E tem um detalhe geopolítico importante: o acordo foi fechado sob pressão regulatória. A FCC estava investigando se a EchoStar estava usando adequadamente suas licenças de espectro, ameaçando revogá-las. Segundo reportagem da Bloomberg, até o Presidente Donald Trump teria pressionado pessoalmente o CEO da EchoStar a vender as licenças. Com a venda concluída, a investigação foi encerrada.

Como a Segunda Geração do Starlink Celular funcionará?
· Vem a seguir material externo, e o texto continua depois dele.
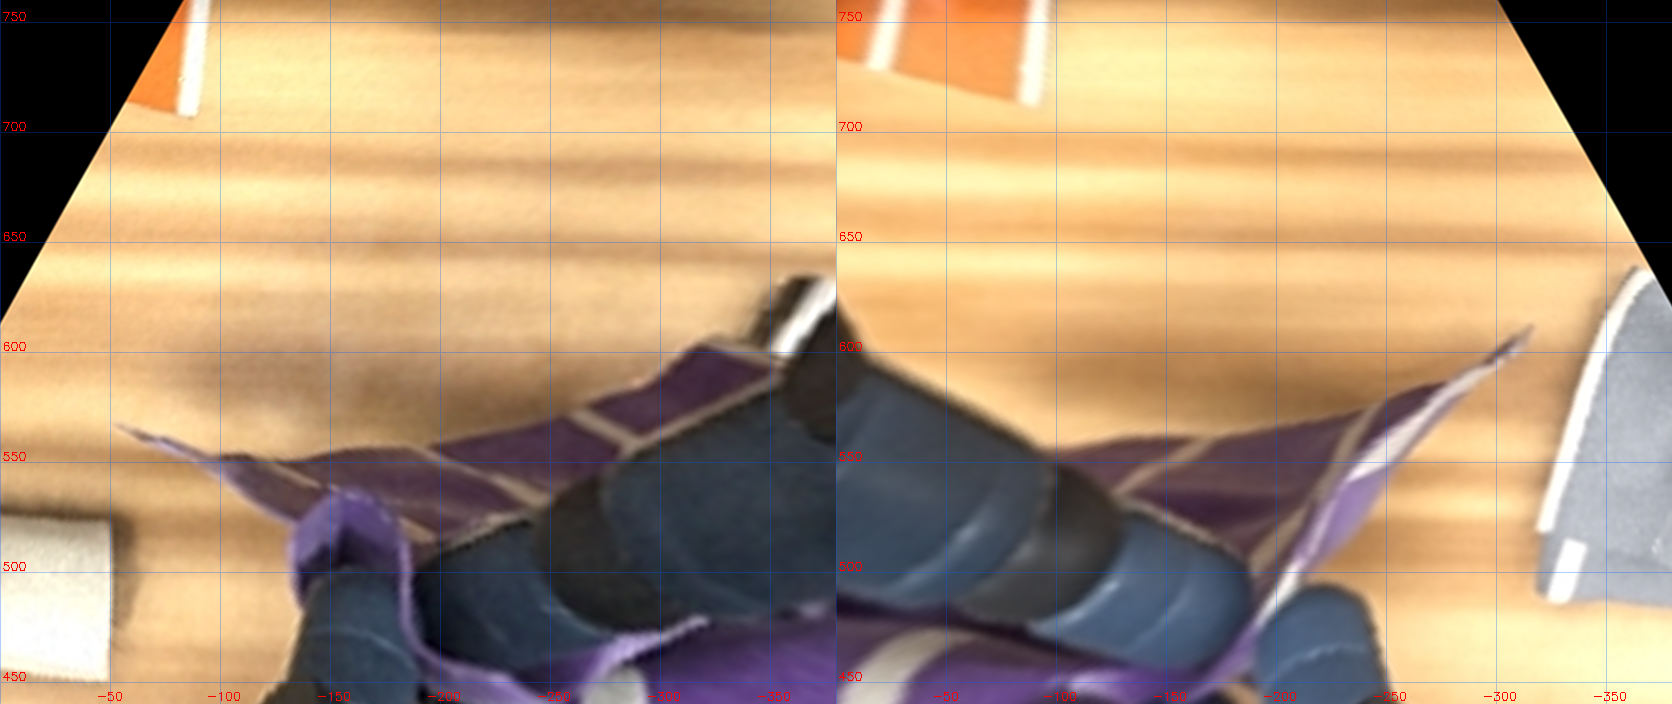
Starlink recebeu aprovação para 7.500 Satélites: Internet Satélite 5G chega em 2027

Aqui está onde a coisa fica realmente fascinante do ponto de vista técnico. O Starlink Direct to Cell atual, lançado em janeiro de 2024, já opera com mais de 600 satélites dedicados cobrindo cinco continentes e atendendo mais de seis milhões de usuários.
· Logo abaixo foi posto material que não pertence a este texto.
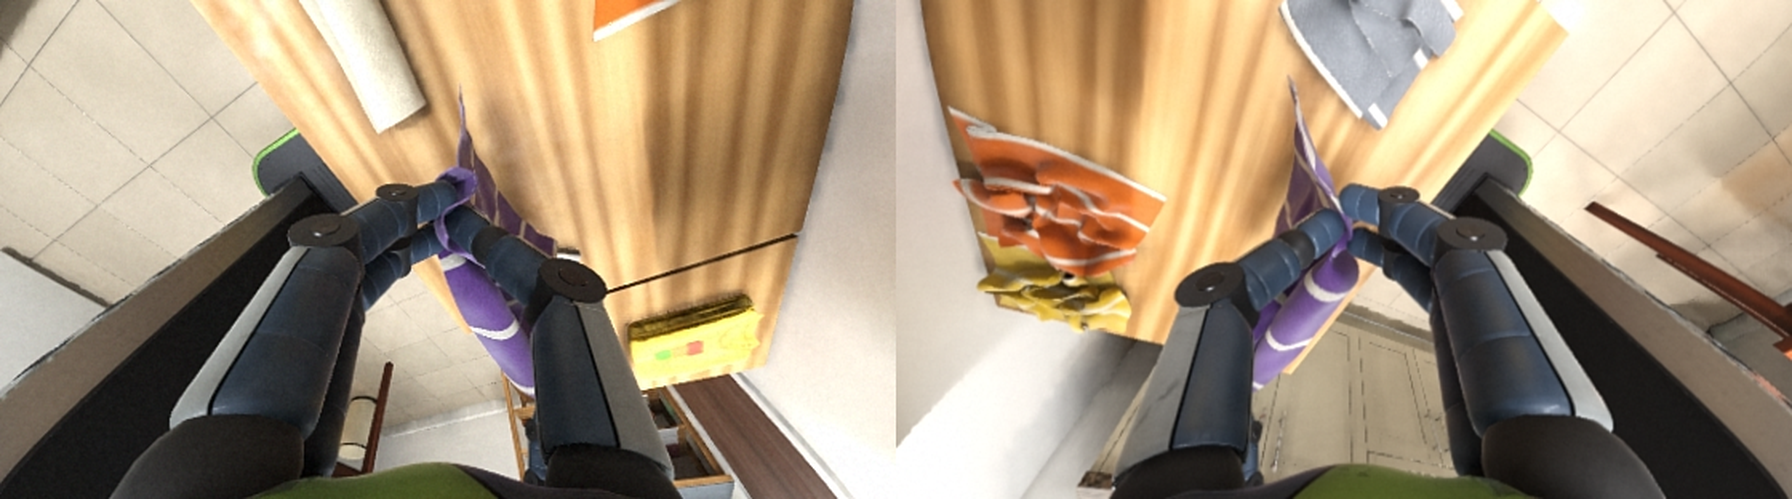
Mas as capacidades atuais são limitadas. O serviço funciona principalmente para mensagens de texto, compartilhamento de imagens e dados rudimentares através de aplicativos otimizados. A largura de banda disponível por usuário é restrita. Pense nisso como o equivalente a uma conexão 2G ou 3G básica.

A segunda geração, prevista para 2027, será uma transformação completa. A expectativa é de um aumento de até 20 vezes no throughput (taxa de transferência) por satélite e 100 vezes na capacidade total da rede, oferecendo conectividade móvel comparável ao 5G terrestre.
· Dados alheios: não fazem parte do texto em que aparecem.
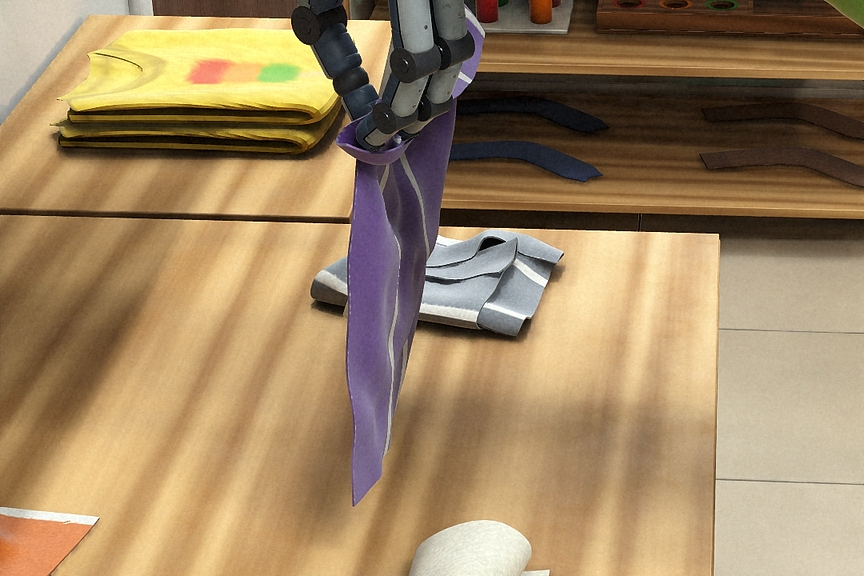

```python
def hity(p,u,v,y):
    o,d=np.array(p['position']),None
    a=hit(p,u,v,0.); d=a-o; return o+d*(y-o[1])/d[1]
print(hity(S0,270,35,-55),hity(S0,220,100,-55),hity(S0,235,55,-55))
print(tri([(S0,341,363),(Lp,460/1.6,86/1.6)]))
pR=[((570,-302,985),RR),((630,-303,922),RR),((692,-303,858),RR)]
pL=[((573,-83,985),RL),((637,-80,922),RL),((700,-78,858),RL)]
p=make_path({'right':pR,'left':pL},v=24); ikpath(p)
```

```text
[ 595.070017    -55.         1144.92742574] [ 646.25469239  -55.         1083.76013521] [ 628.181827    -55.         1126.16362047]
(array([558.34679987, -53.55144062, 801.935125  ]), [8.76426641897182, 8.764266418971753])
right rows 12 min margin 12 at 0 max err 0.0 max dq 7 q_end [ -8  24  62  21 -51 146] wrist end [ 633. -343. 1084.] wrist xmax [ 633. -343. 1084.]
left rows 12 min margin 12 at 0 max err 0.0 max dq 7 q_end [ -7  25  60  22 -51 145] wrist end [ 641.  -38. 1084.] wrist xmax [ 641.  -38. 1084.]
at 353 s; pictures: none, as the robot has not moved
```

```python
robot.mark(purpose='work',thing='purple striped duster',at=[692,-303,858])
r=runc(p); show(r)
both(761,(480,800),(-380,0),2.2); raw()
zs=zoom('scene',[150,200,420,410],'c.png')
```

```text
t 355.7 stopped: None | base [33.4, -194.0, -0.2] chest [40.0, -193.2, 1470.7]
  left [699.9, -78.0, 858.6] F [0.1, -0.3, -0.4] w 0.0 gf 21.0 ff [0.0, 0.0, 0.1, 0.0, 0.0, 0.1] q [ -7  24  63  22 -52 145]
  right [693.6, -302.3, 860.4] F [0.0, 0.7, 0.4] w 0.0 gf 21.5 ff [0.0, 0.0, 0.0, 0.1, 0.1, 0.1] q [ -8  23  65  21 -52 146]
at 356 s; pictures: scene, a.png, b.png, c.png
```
Vamos destrinchar o que isso significa na prática. Os novos satélites serão projetados para operar protocolos 5G nativamente. Segundo a SpaceX, a arquitetura contará com chip próprio, antenas capazes de milhares de feixes espaciais e suporte ampliado a aplicativos.

Milhares de feixes espaciais por satélite é o número que impressiona. Cada feixe pode atender múltiplos usuários simultaneamente em uma área geográfica específica. Quando você tem milhares de feixes, consegue atender milhares de usuários ao mesmo tempo com uma qualidade de sinal elevada.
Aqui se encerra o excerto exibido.